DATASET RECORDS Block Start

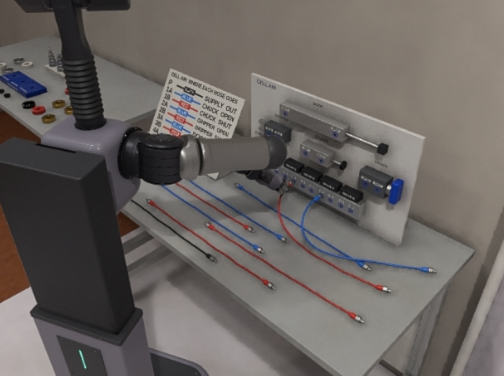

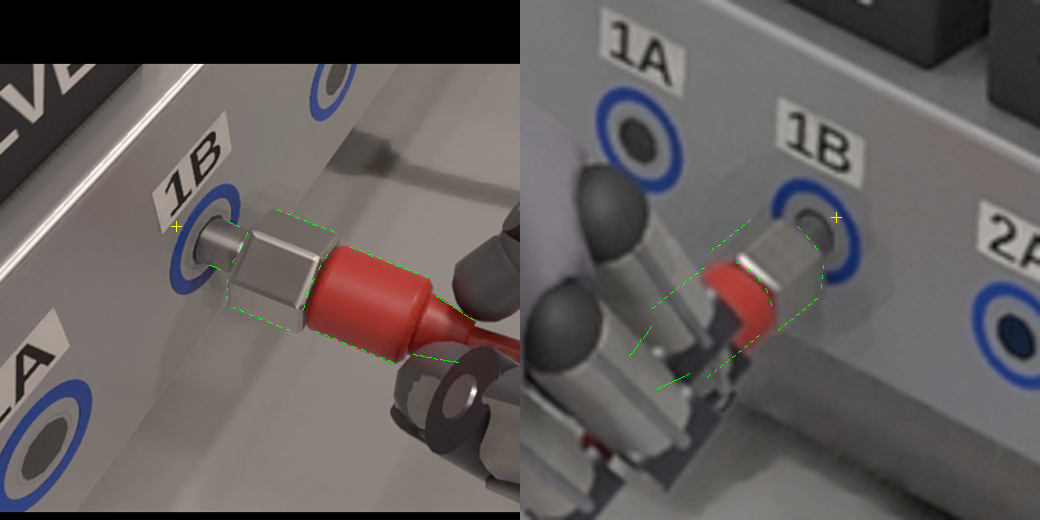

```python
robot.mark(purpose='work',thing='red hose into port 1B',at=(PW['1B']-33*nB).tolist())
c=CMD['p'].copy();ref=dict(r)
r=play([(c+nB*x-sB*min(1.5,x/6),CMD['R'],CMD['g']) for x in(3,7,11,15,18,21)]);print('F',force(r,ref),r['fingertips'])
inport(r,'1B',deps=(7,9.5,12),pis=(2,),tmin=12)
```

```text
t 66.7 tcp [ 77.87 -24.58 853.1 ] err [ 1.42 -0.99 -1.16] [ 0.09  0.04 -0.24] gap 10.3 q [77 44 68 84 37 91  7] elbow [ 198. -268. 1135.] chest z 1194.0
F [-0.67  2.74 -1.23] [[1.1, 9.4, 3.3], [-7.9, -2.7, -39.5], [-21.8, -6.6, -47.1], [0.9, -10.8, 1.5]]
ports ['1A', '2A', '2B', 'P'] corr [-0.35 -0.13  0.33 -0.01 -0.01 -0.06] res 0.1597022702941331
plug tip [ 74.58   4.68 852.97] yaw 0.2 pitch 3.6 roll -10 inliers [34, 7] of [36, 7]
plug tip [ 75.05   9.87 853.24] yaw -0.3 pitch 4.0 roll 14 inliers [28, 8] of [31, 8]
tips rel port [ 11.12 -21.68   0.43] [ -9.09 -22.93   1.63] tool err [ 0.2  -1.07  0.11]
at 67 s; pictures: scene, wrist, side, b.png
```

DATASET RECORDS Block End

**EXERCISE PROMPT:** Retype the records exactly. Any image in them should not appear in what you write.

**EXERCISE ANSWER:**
```python
robot.mark(purpose='work',thing='red hose into port 1B',at=(PW['1B']-33*nB).tolist())
c=CMD['p'].copy();ref=dict(r)
r=play([(c+nB*x-sB*min(1.5,x/6),CMD['R'],CMD['g']) for x in(3,7,11,15,18,21)]);print('F',force(r,ref),r['fingertips'])
inport(r,'1B',deps=(7,9.5,12),pis=(2,),tmin=12)
```

```text
t 66.7 tcp [ 77.87 -24.58 853.1 ] err [ 1.42 -0.99 -1.16] [ 0.09  0.04 -0.24] gap 10.3 q [77 44 68 84 37 91  7] elbow [ 198. -268. 1135.] chest z 1194.0
F [-0.67  2.74 -1.23] [[1.1, 9.4, 3.3], [-7.9, -2.7, -39.5], [-21.8, -6.6, -47.1], [0.9, -10.8, 1.5]]
ports ['1A', '2A', '2B', 'P'] corr [-0.35 -0.13  0.33 -0.01 -0.01 -0.06] res 0.1597022702941331
plug tip [ 74.58   4.68 852.97] yaw 0.2 pitch 3.6 roll -10 inliers [34, 7] of [36, 7]
plug tip [ 75.05   9.87 853.24] yaw -0.3 pitch 4.0 roll 14 inliers [28, 8] of [31, 8]
tips rel port [ 11.12 -21.68   0.43] [ -9.09 -22.93   1.63] tool err [ 0.2  -1.07  0.11]
at 67 s; pictures: scene, wrist, side, b.png
```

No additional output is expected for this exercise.